28 Şubat 2010 ASYA'NIN BAHTININ MİFTAHI , MEŞVERET VE ŞÛRÂDIR Mobil İletişim Künye Abonelik Reklam Bugünkü YeniAsya!

Eski tarihli sayılar

Günün Karikatürü
Gün Gün Tarih
Dergilerimiz

Dizi Yazı

darbe.jpg

Türkiye’nin kalbine saplanan postmodern darbe

Son 3 yıldır, e- muhtıra, darbe ve darbe planlarını konuşan Türkiye, 28 Şubat sürecinin demokrasi ve sosyal hayatta açtığı yaraları da halen saramadı. Aradan geçen 13 yıllık sürede sürekli e-muhtıra, ‘Kafes’, ‘Balyoz’ ‘Sarıkız’ ve ‘Eldiven’ gibi darbe eylem planları gündemi işgal etmeyi sürdürüyor.

‘Benim darbem’, ‘senin darben’ tartışması hep süre gelse de demokrasiyi kesintiye uğratan, sosyal hayatta onarılmaz yaralar açan darbelerin yıkıcı şiddeti bir şekilde her ocakta iz bırakıyor. 12 Eylül 1980 darbesiyle ilgili rakamlar, darbelerin nasıl yıkıcı sonuçlara yol açtığını gözler önüne seriyor.
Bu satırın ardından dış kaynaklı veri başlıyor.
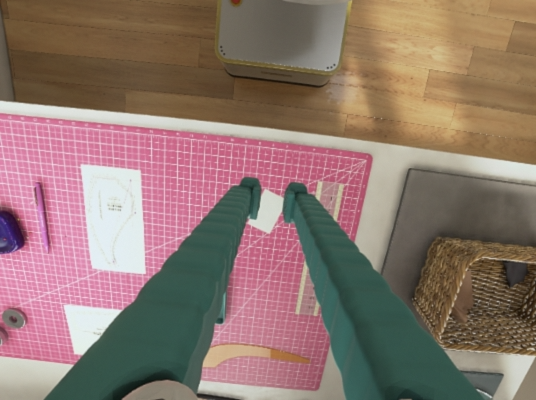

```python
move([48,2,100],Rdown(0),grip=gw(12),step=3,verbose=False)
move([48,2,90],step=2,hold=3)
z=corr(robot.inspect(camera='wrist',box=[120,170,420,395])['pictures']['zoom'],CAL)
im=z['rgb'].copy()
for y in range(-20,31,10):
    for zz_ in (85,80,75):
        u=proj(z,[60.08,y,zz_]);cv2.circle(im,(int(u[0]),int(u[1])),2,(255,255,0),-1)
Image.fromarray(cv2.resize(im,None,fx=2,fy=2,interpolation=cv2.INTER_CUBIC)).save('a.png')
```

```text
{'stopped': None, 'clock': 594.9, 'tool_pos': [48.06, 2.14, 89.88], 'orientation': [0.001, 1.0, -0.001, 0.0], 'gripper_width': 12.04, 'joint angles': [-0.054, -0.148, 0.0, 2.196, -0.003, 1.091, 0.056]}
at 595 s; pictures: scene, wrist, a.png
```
Bunun etkilerini rakamlar çok daha iyi açıklıyor.

Türkiye’de yönetim şeklinin değiştiği, siyasî partilerin kapatılarak demokrasinin kesintiye uğratıldığı son darbe 12 Eylül 1980’de, yani tam 30 yıl önce yaşandı. Darbenin ardından 650 bin kişi gözaltına alındı. 1 milyon 683 bin kişi fişlendi. 210 bin dâvâda 230 bin kişi yargılandı. Bu yargılamaların 71 bini Türk Ceza Kanunu’nun 141, 142 ve 163. maddelerinden yapıldı. 98 bin 404 kişi örgüt üyesi olmaktan yargılandı. 7 bin kişi için idam cezası istendi. Bunlardan 517’sine idam cezası verildi. 50 siyasî tutuklu idam edildi. 299 kişi cezaevlerinde öldü. 144 kişi kuşkulu bir şekilde ölürken; 14 kişi açlık grevlerinde öldü. 16 kişi kaçarken vuruldu, 95 kişi çatışmada öldü. 73 kişiye tabiî sebeplerden ölüm raporu verilirken, 43 kişinin intihar ettiği açıklandı. 171 kişinin de işkence sebebiyle vefat ettiği belgelendi.

DARBE ÖNCESİ ZEMİN HAZIRLANDI

Her darbede olduğu gibi 28 Şubat sürecinde de hazırlayıcı olaylar ve karanlık eller devreye girdi. Türkiye, bir Şubat günü, postmodern olarak adlandırılan yeni bir süreç başladı. Bu sürecin tohumları, 1990’lı yıllarda atılmaya başlandı. Ülkede peş peşe garip olaylar meydana geldi. 1992 yılıyla birlikte Türkiye bir dizi kaza, terör olayı ve faili meçhulle karşı karşıya kaldı.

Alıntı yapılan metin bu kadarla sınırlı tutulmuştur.